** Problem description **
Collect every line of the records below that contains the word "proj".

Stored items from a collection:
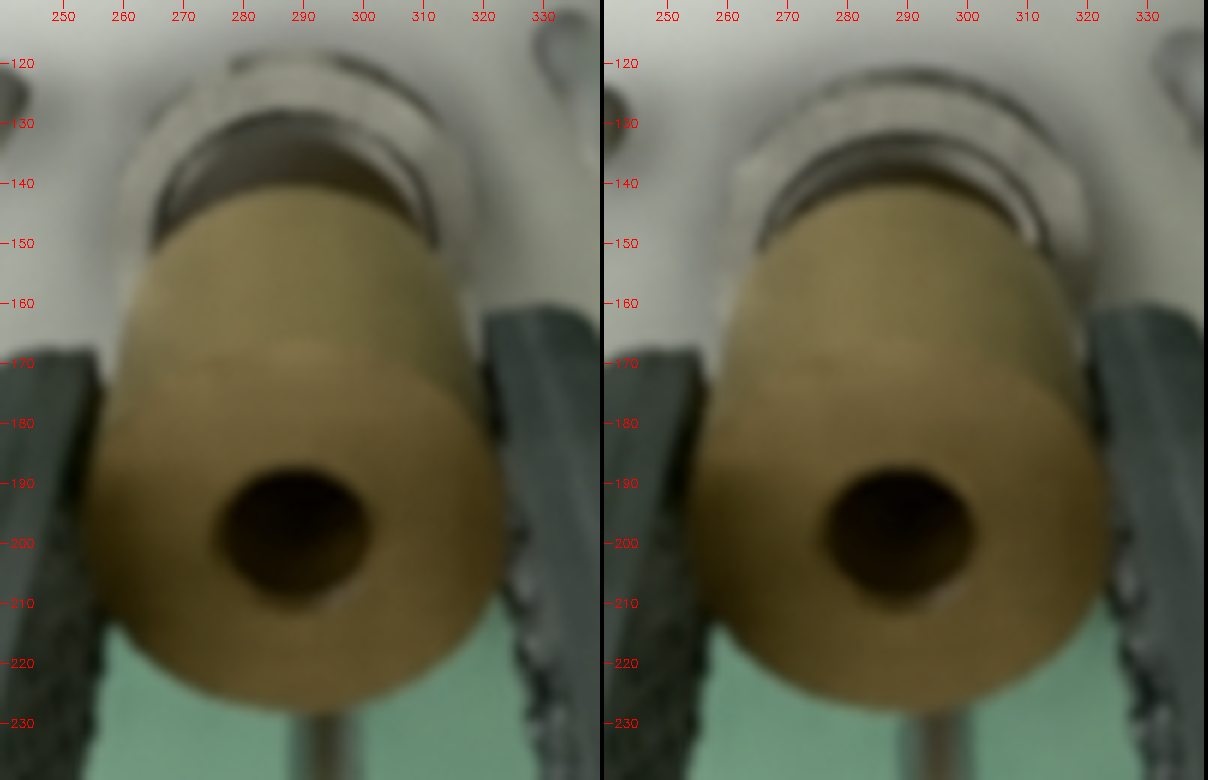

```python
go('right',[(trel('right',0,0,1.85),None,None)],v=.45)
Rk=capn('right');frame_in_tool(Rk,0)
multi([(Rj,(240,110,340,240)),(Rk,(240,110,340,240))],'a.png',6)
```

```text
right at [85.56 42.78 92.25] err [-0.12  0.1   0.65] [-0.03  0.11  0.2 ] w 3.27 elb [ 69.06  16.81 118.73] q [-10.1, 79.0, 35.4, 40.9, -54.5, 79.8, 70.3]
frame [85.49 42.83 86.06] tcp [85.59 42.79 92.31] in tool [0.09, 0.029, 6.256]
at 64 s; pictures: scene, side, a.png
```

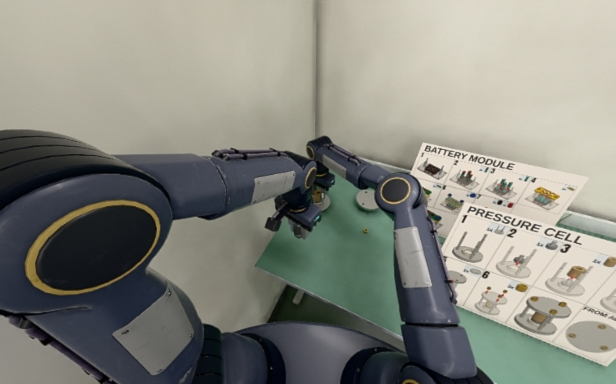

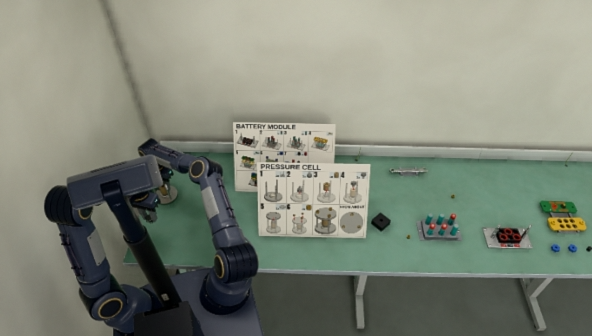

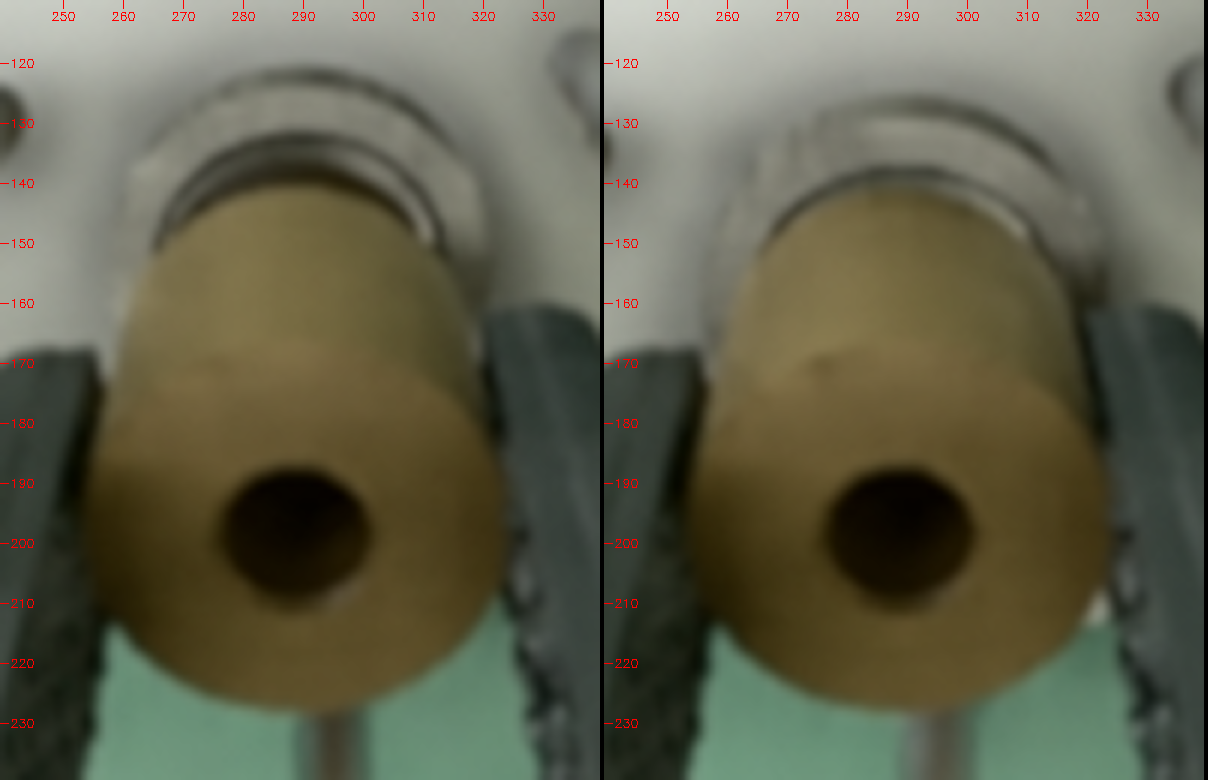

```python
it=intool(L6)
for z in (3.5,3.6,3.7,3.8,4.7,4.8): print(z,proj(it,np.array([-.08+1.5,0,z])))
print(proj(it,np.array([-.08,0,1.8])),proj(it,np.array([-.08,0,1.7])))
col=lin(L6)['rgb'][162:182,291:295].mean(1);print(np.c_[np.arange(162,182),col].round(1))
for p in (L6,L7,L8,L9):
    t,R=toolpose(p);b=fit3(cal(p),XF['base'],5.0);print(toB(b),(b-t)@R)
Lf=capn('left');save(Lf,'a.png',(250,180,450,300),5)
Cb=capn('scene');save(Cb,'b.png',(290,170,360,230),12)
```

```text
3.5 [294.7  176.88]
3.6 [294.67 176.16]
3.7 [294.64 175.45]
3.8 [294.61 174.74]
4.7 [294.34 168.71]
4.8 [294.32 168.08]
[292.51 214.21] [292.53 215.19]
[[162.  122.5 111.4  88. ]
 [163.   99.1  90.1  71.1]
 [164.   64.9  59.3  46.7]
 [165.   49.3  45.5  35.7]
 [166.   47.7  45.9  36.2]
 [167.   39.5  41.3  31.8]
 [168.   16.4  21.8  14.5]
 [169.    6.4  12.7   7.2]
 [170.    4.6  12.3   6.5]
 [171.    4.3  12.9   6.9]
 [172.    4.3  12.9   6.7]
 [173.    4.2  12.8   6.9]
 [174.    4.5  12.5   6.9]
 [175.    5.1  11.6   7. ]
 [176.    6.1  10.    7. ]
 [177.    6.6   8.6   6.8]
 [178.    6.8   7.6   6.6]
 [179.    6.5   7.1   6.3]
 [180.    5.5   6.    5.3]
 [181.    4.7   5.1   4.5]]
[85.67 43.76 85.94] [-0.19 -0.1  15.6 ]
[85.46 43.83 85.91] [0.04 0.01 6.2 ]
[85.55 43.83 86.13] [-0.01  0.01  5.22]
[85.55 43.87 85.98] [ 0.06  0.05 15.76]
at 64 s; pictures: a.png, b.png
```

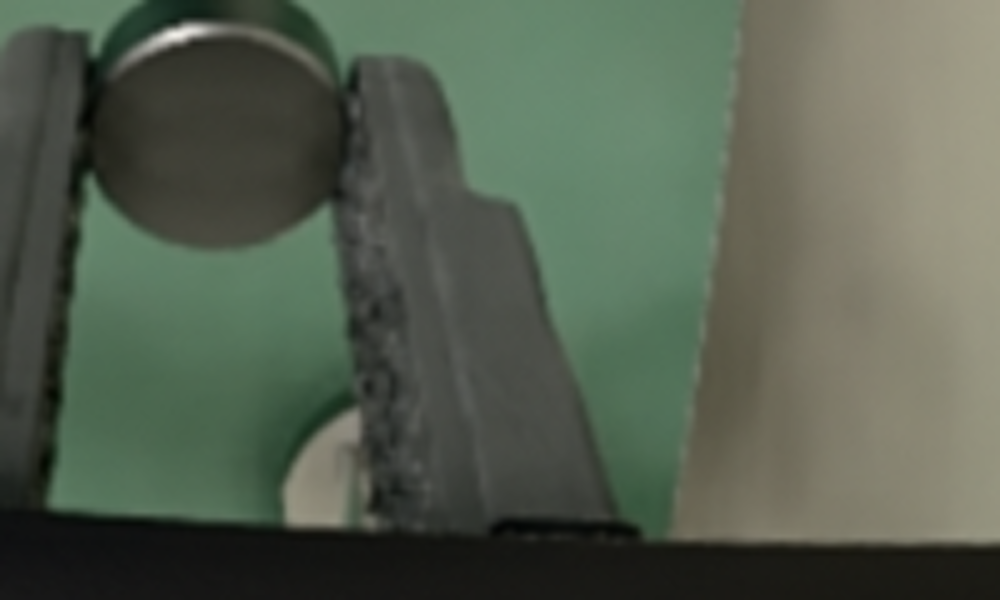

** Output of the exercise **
for z in (3.5,3.6,3.7,3.8,4.7,4.8): print(z,proj(it,np.array([-.08+1.5,0,z])))
print(proj(it,np.array([-.08,0,1.8])),proj(it,np.array([-.08,0,1.7])))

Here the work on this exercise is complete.